Try thinking of it as the beginning of a new relationship with your ex, one that is not about you and your ex romantically, but a relationship that is entirely about the well-being of your children.

It’s important to understand that while your marriage may have ended, your family has not. Doing what is best for your kids is the most important thing you can do as a parent. It’s about putting your child’s needs ahead of your own.

In order to achieve this, try to keep things amicable. Very rarely do divorces end amicably, but it’s important to set aside your anger, resentment, and pain when your kids are around. Deal with those feelings with your therapist and support group.

The benefits of having a divorce end amicably are endless for a child: children don’t have to be the middle man for their parents. They can see the love that the two of you have for them when you put them first and your divorce second.

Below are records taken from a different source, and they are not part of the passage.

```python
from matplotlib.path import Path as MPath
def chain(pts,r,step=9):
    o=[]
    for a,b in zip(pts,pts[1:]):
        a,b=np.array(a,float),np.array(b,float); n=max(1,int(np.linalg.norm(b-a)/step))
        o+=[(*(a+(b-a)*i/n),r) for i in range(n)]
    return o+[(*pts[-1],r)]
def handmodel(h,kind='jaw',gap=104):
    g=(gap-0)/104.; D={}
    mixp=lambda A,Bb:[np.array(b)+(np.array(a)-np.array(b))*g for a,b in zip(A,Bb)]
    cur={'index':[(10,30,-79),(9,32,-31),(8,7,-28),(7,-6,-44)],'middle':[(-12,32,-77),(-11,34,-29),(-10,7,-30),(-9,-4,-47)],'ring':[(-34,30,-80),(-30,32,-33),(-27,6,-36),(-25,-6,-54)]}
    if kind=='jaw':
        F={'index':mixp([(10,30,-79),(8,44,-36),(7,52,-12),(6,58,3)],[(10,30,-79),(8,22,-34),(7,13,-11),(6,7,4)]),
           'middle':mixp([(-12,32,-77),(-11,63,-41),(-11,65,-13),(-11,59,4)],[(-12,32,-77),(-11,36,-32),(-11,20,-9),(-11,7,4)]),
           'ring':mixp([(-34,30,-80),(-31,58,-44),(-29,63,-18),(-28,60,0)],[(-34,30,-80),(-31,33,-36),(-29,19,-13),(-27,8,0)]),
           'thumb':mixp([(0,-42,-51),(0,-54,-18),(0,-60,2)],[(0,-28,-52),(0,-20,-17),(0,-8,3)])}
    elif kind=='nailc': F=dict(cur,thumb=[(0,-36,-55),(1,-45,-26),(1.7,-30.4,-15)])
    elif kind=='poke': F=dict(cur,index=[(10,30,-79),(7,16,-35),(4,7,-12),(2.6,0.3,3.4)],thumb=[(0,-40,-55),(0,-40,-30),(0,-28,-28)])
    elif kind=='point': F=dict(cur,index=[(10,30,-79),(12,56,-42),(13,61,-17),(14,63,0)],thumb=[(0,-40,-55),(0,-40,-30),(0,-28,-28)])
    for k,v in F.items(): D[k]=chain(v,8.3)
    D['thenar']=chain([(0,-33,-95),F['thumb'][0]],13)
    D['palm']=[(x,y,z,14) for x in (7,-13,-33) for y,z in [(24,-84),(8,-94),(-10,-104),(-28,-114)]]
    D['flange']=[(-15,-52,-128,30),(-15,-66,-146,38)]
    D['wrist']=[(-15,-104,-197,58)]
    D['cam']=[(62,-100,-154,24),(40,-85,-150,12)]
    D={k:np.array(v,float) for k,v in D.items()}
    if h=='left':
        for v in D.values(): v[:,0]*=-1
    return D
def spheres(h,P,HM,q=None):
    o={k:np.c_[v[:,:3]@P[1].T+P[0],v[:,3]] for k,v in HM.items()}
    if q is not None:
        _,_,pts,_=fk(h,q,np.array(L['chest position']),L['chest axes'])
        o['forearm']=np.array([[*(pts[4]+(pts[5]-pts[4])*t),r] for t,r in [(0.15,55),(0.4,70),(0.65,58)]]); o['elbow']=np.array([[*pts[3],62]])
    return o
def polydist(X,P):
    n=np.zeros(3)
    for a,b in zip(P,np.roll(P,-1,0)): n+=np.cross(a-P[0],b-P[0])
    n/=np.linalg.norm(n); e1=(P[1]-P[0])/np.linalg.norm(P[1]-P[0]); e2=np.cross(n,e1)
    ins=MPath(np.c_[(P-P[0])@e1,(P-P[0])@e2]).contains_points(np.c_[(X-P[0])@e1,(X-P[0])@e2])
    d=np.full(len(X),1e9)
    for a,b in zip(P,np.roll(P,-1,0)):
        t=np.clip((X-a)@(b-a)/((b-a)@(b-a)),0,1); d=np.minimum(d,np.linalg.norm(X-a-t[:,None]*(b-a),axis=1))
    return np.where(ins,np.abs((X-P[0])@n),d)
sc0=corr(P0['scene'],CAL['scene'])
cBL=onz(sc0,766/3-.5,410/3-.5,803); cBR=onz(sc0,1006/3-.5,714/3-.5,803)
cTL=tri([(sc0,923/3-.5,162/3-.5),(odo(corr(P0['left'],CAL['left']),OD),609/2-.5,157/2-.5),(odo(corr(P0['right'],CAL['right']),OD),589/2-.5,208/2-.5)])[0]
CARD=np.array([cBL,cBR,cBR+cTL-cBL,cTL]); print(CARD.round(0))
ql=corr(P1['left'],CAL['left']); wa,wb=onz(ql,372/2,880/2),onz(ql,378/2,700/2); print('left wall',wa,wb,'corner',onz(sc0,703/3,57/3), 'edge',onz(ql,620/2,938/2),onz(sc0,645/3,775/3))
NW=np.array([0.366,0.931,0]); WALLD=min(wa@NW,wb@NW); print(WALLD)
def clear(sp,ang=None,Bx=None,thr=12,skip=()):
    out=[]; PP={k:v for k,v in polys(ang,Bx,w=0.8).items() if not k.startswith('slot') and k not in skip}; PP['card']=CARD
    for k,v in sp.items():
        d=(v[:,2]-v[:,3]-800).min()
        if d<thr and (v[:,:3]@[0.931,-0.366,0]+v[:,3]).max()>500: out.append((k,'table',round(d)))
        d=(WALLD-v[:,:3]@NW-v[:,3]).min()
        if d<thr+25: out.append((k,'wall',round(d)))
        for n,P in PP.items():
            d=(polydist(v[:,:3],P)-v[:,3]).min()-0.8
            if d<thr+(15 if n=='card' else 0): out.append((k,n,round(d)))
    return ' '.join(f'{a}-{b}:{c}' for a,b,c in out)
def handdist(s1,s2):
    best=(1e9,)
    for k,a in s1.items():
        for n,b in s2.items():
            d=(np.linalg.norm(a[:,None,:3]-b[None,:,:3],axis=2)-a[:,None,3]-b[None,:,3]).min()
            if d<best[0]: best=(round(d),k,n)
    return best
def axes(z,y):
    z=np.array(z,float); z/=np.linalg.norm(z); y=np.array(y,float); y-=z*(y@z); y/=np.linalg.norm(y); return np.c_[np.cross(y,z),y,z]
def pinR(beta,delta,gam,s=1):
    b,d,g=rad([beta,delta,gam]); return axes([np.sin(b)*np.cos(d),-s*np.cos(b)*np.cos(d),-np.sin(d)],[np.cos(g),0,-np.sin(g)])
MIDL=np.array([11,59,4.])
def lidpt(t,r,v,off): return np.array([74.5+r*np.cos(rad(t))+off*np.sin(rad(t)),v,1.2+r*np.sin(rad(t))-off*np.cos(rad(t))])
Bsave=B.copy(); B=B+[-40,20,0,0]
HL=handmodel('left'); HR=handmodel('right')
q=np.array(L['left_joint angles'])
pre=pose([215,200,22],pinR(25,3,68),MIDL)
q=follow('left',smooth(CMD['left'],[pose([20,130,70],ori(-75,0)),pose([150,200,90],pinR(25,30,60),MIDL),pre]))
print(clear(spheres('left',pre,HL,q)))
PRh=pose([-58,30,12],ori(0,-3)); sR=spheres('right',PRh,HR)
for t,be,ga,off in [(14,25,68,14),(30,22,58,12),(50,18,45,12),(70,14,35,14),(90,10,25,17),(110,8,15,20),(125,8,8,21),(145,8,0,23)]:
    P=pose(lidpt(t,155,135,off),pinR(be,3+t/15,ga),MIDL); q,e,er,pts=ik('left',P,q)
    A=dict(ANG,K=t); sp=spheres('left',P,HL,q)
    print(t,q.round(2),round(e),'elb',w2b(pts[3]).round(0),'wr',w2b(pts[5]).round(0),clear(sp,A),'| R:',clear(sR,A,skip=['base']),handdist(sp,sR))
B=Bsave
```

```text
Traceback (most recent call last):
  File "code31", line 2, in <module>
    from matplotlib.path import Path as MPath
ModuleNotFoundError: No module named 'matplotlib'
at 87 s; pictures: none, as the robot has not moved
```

Before you tell your children about the decision to divorce, it would be beneficial for both parents to meet and discuss some key issues:

  • How will you tell your kids: Make sure it’s in a private place where the children will feel safe. They will have questions, and it’s important to answer them as honestly as possible. Reassure your children that they are loved and that they aren’t at all to blame for the divorce.
  • Consistency: Try to keep the same rules, discipline, and schedule at both households. Of course, this can’t always be done perfectly, but at least trying to be consistent can help avoid confusion, especially during the first months of the divorce.
  • Decide how to act when together:Criticizing your ex in front of your children won’t make you feel better, and it definitely won’t benefit your children. Decide to put your children first.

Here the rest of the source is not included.